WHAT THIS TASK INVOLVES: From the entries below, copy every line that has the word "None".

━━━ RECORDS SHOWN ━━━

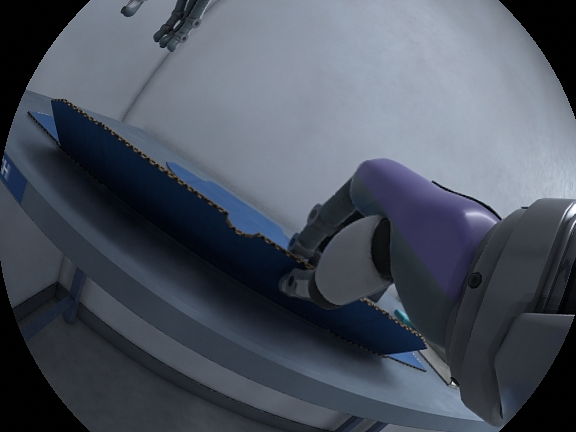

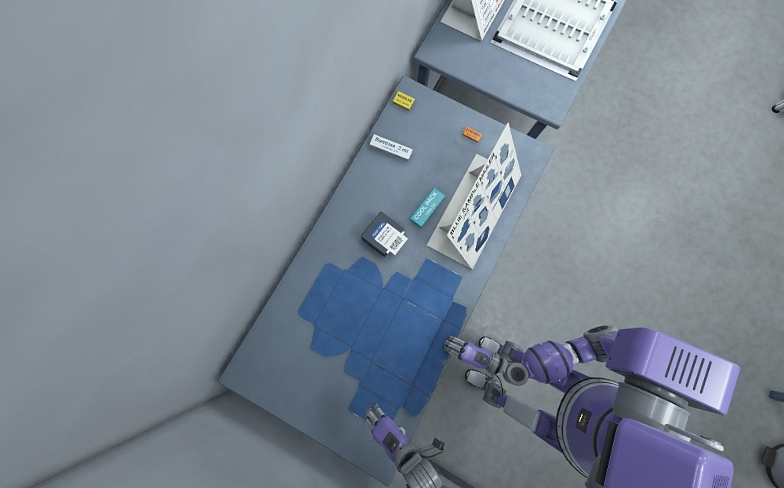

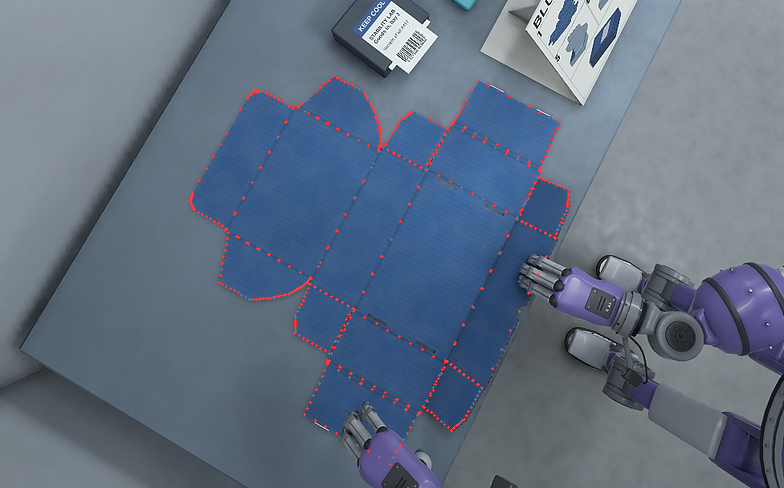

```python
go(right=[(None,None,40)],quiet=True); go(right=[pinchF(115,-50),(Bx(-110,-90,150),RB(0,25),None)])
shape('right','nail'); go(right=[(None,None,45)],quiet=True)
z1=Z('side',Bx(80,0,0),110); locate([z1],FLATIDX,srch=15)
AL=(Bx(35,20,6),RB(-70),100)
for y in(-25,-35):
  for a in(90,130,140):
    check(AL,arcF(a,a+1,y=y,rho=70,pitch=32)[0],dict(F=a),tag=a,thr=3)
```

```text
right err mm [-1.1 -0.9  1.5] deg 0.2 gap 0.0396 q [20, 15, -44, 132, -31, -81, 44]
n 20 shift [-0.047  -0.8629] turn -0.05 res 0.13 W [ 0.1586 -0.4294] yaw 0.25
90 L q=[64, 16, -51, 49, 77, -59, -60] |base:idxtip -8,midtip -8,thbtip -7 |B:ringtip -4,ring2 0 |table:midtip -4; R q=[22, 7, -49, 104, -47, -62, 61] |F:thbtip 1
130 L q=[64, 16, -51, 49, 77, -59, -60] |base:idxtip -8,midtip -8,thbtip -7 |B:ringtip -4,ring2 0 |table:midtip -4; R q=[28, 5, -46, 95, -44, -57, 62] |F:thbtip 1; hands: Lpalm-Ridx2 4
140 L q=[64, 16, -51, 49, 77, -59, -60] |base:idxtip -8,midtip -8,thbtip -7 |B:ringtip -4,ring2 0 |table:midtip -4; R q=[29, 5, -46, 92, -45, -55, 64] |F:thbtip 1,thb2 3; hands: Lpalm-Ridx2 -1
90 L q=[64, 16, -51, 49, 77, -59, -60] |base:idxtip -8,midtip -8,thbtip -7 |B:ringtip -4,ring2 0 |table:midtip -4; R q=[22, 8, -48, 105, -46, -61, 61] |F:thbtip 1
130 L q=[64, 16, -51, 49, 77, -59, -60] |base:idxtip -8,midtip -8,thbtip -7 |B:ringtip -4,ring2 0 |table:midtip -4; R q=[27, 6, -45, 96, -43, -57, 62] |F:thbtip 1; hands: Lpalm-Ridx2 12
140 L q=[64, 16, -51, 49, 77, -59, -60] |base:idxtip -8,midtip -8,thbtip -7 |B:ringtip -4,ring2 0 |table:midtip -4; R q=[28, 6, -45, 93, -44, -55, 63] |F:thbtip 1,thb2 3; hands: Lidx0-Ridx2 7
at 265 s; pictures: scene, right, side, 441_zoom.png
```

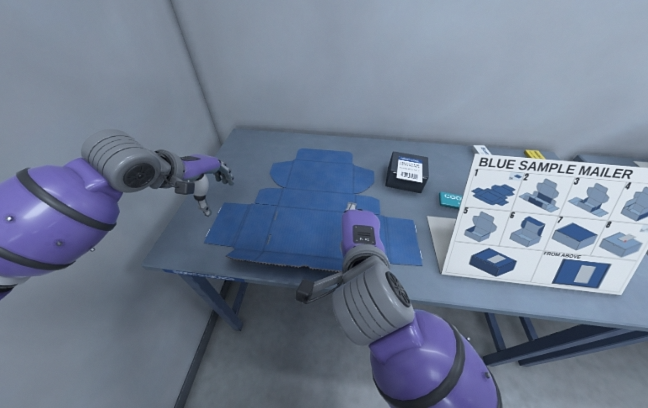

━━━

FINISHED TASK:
go(right=[(None,None,40)],quiet=True); go(right=[pinchF(115,-50),(Bx(-110,-90,150),RB(0,25),None)])
shape('right','nail'); go(right=[(None,None,45)],quiet=True)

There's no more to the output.